Influence of doped Alq3 layer on performance of MEH-PPV, MDMO-PPV, and P3HT polymer light-emitting diodes

Abstract

The present study examined the influence of a doped Tris(8-hydroxyquinolinato) aluminium (Alq3). Layer on the performance of polymer-based organic light-emitting diodes (PLEDs) using Silvaco Atlas software. The luminance and recombination rate of a device depends on the physical properties of the active layer and of the effective layers on the active layer. Insertion of a doped Alq3 layer between the active layer and cathode increased the recombination rate of the middle layer that had been limited by the anode and cathode of the device. Better understanding the effect of the doped Alq3 layer on the parameters of mobility, lifetime, and band gap of the active layer and the performance of the device is necessary to achieve further improvement in these applications. This work presents a theoretical study of the influence of the Alq3 layer on PLEDs having different active layers.
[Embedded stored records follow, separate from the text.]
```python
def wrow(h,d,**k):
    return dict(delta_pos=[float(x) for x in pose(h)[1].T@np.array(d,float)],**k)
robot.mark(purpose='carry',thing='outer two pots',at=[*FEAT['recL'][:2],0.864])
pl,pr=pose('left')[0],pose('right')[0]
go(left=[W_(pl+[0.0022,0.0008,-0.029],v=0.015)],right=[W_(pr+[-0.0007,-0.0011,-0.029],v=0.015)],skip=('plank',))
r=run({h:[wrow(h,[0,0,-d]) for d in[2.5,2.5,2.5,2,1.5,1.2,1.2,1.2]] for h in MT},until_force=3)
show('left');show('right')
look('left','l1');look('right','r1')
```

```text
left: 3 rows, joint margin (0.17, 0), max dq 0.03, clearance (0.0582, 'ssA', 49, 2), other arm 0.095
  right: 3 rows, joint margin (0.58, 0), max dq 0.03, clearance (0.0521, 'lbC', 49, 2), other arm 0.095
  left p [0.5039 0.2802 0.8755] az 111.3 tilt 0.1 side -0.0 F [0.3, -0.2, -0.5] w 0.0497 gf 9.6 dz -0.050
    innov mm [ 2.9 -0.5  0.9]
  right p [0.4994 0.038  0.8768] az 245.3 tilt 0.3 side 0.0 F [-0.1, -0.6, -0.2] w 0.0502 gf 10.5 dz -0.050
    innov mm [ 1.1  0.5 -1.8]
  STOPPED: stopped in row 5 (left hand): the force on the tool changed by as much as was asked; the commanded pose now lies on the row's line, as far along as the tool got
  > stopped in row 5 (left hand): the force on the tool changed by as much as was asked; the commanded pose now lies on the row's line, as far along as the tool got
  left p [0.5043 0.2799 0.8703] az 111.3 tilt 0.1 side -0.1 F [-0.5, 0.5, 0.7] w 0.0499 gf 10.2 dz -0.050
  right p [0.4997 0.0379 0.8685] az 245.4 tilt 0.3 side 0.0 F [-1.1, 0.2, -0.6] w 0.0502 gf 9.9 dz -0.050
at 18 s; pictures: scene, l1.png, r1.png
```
Poly[2-methoxy-5-(3′,7′-dimethyloctyloxy)-1,4-phenylenevinylene] (MDMO-PPV), poly(3-hexylthiophene) (P3HT), and poly[2-methoxy-5-(2′-ethylhexyloxy)-p-phenylene vinylene] (MEH-PPV) organic layers were deposited onto an ITO substrate that was completed using calcium as a cathode with a work function of 2.9 eV. The Langiven model was used to analyze the recombination rate and luminance and indicated that the doped Alq3 layer between the active layer and cathode increased performance of the middle layer and improved the P3HT, MEH-PPV, and MDMO-PPV PLEDs. The MEH-PPV device showed the most improvement in comparison with the MDMO-PPV and P3HT devices. This originated from appropriate overlapping of the doped Alq3 layer and the MEH-PPV active layer.